The middle of nowhere is somewhere; that's why it has a "middle". As such, my feeling of being nowhere and going nowhere in my life is indicative of remembering a past, expecting a future, and desiring all the time to discern my identity and purge the illusory from the essential. Maybe my life's purpose is to evaluate the inequalities of importance of the two sides of all paradoxes; the unequal purities of the dichotomies I come to appreciate with age. There are opposites of simple truths which are not themselves false -- however, they depend on qualifications (sometimes complex) derived from the same foundations of the simpler truth.

Suspend your incredulity a moment to consider water. Perhaps nothing in the universe could seem more deterministic than the activity of this wet thing we call inanimate; it submits itself to heat or lack of heat, the gravities of the earth and moon, the appetites of organic life, the chaos of its own cohesiveness, its own power to dissolve other substances; and who knows what else? Water submits to anything -- in theory you could even separate a single H2O molecule from all its brothers and throw it in a jail cell. But is the life of the aquatic really deterministic? Indeed; is it life? Is it animate? To put it poetically, is Neptune willful?

Compare Neptune to ourselves, our corporeal, mortal forms. Not once in eternity has Neptune ever bucked the natural order, or deviated from it; never put up the slightest resistance to the laws of the universe (the same laws granting water its remarkable qualities). Now look at yourself: an aerobic animal who would putrify if you jumped off a bridge to "prove" you had a "will". Neptune's amorphousness is infinite; mine is strictly limited to a wardrobe, hair-clipper, and cremation. The old try to bluff nature with hair-dye and the like -- in vain.

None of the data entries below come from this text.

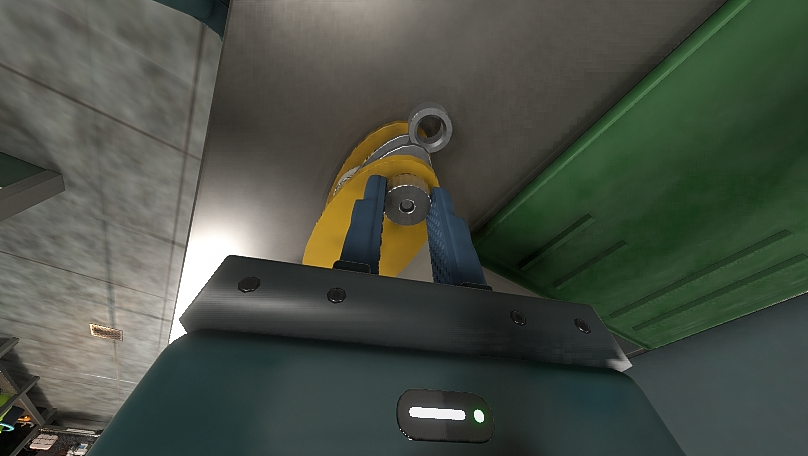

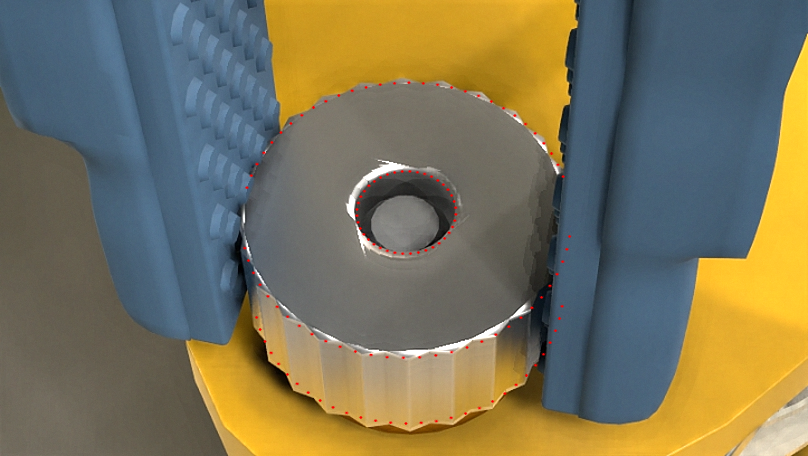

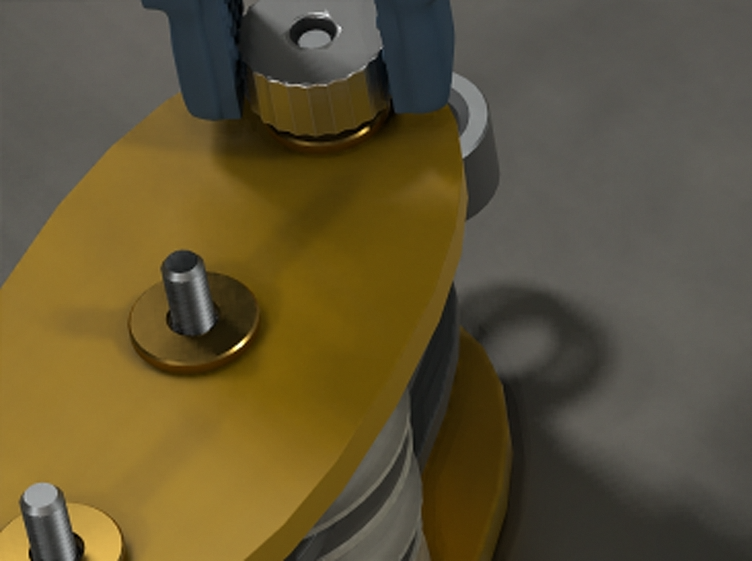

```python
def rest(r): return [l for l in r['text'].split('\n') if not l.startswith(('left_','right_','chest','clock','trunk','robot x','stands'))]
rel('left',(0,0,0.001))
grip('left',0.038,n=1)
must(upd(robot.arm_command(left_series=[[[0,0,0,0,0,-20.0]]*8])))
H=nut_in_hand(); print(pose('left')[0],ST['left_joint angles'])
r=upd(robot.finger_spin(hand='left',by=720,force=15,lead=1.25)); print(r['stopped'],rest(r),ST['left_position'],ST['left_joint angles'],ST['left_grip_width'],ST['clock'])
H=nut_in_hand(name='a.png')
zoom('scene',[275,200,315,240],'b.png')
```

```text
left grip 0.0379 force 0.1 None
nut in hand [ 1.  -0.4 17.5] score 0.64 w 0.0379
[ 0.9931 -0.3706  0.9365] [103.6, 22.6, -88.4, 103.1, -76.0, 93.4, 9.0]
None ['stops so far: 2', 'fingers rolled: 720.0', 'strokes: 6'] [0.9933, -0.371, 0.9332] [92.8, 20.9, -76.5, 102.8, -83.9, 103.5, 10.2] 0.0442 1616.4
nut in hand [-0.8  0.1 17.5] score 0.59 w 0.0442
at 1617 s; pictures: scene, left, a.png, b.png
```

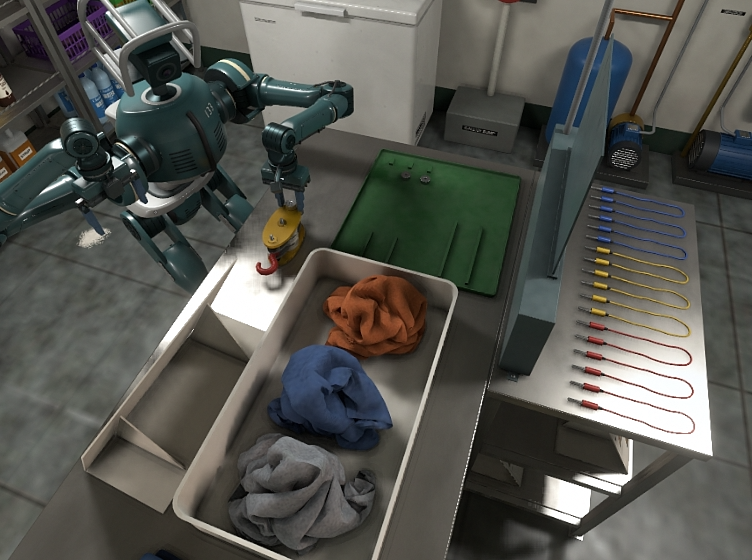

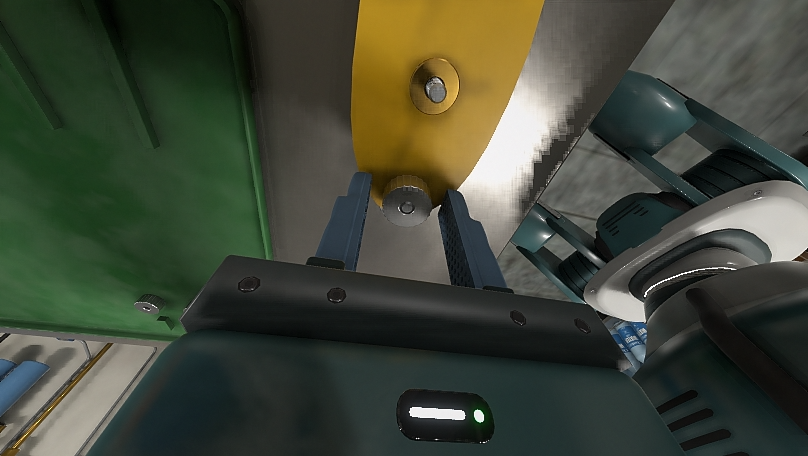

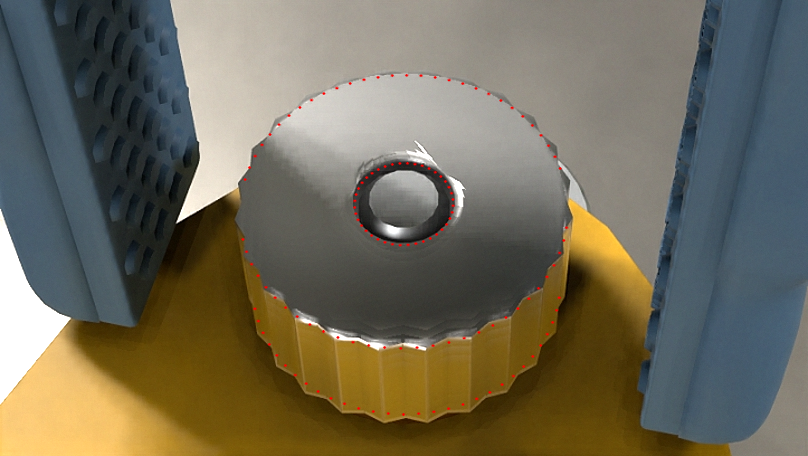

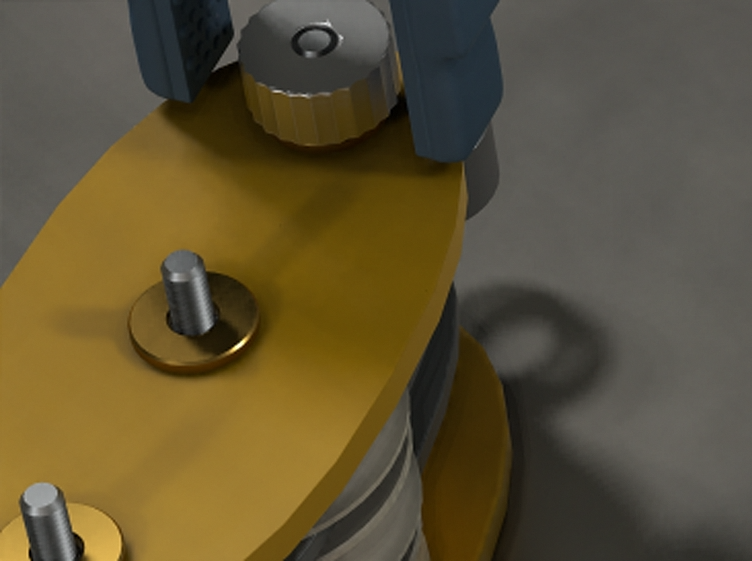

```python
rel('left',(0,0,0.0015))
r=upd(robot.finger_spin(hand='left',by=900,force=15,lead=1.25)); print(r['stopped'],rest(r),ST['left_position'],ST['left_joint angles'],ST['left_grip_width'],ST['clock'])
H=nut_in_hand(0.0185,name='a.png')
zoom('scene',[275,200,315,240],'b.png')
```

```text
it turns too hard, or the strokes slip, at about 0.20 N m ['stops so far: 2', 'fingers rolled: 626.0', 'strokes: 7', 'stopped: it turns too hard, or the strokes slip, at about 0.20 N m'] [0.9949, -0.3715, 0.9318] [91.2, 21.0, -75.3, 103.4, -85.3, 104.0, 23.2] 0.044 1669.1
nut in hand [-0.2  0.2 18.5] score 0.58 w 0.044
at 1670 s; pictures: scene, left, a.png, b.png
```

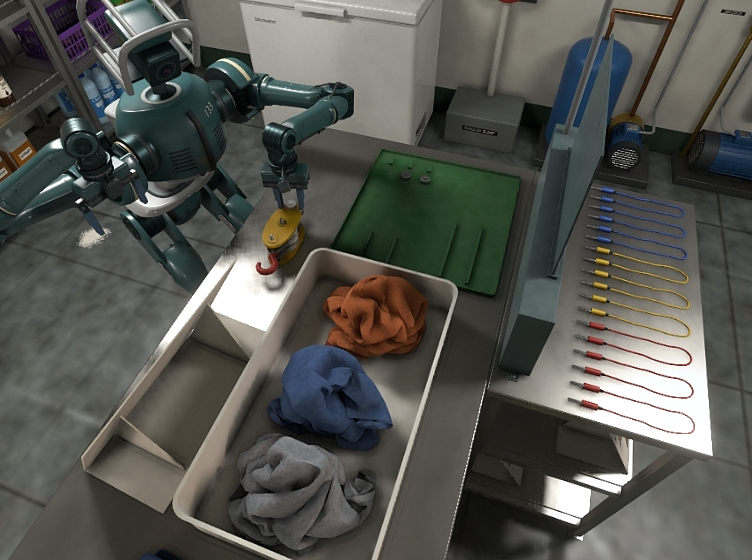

So getting back to the subject of unequal dichotomies... "inanimate" water obeys all -- but is free. The "highest" man obeys nothing but his own intentions supposedly -- but is helplessly imprisoned by the lusts, methods and habits of his involuntary bloodsucking. But man deliberates and calculates, and we call this "freedom". We know this is bullshit. We know we must obey something to liberate ourselves as agents surpassing in intentionality no intentionality at all.

What better place to start than the instinct of honesty?